After spending much of the last month in Silicon Valley, I can report: There is still a lot of stupid out there.
Sure, you've got your start-up success stories — your Squares, your Paths, your Birchboxes. But the Valley is also rank with stale and superfluous companies that are either doing the same thing as lots of other, better companies, or doing something nobody wants at all. And some of those companies are getting millions of dollars from venture capitalists for their ill-conceived ideas.
One prominent Valley figure described the change to me thusly: "It used to be that you needed a full business plan to get VC money. Then you needed a slick PowerPoint. Now, all you need is a movie pitch: 'It's Groupon Meets Zynga!'"
Some of the companies born as X-meets-Y derivations may succeed. But many will not, and it's our job to be willing to tell their investors and would-be investors, as VP candidate Paul Ryan put it this week, the hard truths.
So to add to our last installment, here are three more Dumb Money contenders:
Nudge ($300,000 seed round from friends and family)
Nudge bills itself as "workplace healthstyle software." Basically, you tell the Nudge app everything about your daily health routines — what you eat, how much you walk, how tired you feel — and it spits out points and badges and virtual trophies and other things that are supposed to motivate you to lay off the freaking Cheetos.
This alone is a hard goal. In order to get the kind of user base it envisions, Nudge is going to have to function as a sort of ultra-Foursquare, in which users not only log every place they go, but every frozen yogurt they eat, every dog they walk, every cigarette they smoke, every time they feel a little nap coming on. And they're going to have to pay (Nudge currently charges $2 a month) for their encouragement.
As Ryan McCarthy pointed out recently, "gamification" — the trend of turning boring and mundane processes into fun-seeming games — is the hottest idea in business management right now. But it's old news by Silicon Valley standards. Even Foursquare, which practically invented gamification-by-app, is moving away from the model, observing that its users were becoming less enticed by badges and hungrier for real-life rewards.
Wantworthy ($1 million from RRE, Google Ventures, and others)
Wantworthy, which bills itself as the "Instapaper of Shopping," is one of the many companies trying to make a buck by making your shopping experience more pleasant and webby. The site provides "an online shopping tool for tracking everything you want to buy in one place."
Haven't we seen this before? After all, as TechCrunch notes, "on the surface the company might appear to be competitive with Pinterest, various bookmarking tools, or even Amazon’s Universal Wish List utility." And every week, a new site pops up (like Lyst) that claims to improve the shopping process in some vague, inchoate way. There's even a list of Pinterest clones, featuring gems like DartItUp (a Pinterest for dudes) and Snatchly (a Pinterest for porn).

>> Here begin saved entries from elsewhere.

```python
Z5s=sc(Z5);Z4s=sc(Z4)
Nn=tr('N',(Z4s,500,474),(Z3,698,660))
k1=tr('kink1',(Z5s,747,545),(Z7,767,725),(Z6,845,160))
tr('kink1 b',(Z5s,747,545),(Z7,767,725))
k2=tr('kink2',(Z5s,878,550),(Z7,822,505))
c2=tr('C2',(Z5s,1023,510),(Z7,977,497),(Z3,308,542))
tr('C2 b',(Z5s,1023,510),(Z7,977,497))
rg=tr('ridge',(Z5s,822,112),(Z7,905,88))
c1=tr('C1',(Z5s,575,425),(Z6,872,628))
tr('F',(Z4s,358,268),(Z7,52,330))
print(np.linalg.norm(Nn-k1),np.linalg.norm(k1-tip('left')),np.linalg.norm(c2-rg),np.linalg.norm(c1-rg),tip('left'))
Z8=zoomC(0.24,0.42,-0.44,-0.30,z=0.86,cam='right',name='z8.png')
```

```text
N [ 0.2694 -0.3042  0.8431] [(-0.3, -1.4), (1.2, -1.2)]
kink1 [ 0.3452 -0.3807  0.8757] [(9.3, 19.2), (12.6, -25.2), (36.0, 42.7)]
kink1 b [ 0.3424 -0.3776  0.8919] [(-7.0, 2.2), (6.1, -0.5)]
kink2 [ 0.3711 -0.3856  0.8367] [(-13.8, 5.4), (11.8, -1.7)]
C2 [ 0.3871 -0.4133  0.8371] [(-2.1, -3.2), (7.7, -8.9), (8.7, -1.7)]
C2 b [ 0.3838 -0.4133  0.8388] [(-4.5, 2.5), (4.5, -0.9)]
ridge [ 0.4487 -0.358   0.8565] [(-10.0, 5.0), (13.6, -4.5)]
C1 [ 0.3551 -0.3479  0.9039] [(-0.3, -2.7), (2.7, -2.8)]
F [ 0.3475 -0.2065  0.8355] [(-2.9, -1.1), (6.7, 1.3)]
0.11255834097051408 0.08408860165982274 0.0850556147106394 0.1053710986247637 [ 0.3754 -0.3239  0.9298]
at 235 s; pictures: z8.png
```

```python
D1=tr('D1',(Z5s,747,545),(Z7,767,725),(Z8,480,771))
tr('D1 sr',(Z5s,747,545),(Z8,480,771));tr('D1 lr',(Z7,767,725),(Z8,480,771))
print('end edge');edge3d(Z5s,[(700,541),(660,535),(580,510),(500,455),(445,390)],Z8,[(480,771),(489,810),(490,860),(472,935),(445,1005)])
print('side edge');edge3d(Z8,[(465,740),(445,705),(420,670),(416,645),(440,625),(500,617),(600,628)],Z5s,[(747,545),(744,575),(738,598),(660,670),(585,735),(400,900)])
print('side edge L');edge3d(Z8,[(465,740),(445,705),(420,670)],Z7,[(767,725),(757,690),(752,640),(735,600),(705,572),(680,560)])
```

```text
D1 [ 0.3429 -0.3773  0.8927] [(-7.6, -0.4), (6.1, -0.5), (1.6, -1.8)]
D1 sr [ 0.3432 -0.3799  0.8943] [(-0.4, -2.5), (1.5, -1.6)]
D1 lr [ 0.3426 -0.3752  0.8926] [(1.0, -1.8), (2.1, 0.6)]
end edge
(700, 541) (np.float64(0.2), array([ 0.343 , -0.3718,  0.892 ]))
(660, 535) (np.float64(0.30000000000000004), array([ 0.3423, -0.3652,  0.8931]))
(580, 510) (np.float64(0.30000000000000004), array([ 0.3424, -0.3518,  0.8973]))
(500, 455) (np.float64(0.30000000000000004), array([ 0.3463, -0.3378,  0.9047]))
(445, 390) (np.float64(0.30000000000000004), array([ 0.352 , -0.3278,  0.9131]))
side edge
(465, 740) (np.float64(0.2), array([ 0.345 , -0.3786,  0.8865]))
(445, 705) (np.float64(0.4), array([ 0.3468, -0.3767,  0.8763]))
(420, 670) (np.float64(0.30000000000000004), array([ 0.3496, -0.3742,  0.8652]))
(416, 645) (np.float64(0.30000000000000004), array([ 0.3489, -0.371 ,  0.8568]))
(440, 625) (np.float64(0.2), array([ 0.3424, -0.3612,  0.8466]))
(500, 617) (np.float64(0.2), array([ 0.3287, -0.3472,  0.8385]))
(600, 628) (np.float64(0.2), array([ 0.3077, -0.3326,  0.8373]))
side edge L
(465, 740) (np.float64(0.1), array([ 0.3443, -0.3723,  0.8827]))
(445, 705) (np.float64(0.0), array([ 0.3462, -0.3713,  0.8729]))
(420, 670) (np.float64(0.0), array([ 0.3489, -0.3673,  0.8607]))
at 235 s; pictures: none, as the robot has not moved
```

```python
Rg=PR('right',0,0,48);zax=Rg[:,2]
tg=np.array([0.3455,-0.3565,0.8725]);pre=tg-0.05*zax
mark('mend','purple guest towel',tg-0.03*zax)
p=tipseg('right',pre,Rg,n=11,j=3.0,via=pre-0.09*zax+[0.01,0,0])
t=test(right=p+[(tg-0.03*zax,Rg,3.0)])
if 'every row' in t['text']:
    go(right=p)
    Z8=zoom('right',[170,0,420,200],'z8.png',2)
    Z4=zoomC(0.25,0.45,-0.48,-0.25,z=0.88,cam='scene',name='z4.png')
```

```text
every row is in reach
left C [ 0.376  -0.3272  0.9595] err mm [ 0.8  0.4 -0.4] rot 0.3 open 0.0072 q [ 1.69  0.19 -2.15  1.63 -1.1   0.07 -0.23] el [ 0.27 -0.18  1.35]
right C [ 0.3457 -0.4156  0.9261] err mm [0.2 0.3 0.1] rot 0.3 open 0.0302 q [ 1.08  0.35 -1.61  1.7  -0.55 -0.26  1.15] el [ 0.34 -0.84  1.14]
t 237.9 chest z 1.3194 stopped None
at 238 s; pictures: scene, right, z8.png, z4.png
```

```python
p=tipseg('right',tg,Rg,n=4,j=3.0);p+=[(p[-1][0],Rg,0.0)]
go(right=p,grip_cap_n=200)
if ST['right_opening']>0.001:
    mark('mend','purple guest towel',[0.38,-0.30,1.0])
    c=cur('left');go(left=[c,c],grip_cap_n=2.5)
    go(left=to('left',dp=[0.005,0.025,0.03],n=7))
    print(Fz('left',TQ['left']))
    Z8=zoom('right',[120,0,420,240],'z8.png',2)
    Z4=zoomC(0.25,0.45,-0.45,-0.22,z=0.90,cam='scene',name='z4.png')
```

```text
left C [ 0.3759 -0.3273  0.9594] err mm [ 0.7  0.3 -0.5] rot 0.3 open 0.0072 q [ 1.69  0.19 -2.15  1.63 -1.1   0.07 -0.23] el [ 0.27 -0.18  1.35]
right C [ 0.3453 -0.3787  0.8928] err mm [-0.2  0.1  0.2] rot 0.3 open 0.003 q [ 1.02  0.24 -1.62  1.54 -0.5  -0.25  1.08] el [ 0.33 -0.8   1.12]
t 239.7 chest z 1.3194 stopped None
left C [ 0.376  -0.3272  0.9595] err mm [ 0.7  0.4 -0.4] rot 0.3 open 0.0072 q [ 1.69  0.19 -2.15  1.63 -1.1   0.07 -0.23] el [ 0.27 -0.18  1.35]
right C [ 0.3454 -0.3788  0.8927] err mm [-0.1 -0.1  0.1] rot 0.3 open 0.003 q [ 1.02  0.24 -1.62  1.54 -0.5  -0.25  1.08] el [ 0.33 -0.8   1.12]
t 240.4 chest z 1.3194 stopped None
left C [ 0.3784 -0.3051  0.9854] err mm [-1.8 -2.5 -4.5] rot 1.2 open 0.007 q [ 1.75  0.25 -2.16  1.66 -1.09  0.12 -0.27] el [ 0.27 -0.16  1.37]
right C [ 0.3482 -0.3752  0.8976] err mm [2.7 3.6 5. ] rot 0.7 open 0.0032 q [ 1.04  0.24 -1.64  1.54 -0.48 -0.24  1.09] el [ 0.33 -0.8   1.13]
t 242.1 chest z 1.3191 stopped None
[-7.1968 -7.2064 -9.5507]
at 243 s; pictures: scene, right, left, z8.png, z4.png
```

Wantworthy's founders told TechCrunch it was "too soon for them to talk user numbers," which, yeah, red flag. But even if they did somehow get as many users as Pinterest, there's no indication that the basic "social shopping" model actually generates real revenue. Just this week, the director of Zappos Labs told Bloomberg that Pinterest is worse than Facebook and Twitter when it comes to converting clicks into actual purchases. That's a bad sign for Pinterest, but it's even worse for its copycats.
Clipix (undisclosed funding amount from founder and "other angel investors from the New York area")
Clipix is a "visual bookmarking tool" that TechCrunch described as "a hybrid between Evernote and Pinterest, with a bit of Pearltrees thrown in for good measure." So, yet another Pinterest clone, but this time "for the real world," whatever that means.
To differentiate itself, Clipix recently launched a QR code generator that it hopes will be used by "companies that want to distribute promotional materials at trade shows or real estate agents who want to share real estate information."
QR codes, for those unfamiliar, are those little black-and-white patterny things that people are supposed to scan with their phones, but that nobody ever actually uses. A ComScore survey last year found that only 14 million people (or 6 percent of all American mobile-device users) have ever scanned a QR code, and many in the tech sphere are calling for the codes to be killed altogether.
So, to recap, Clipix is betting that real estate agents will create QR codes for their properties, then give those codes to their clients, who will have no earthly idea what to do with them.
Luckily, a minor bug like that may not matter to Clipix. Oded Berkowitz, the company's founder, recently told TechCrunch that "the company isn’t focused too much on developing a revenue stream."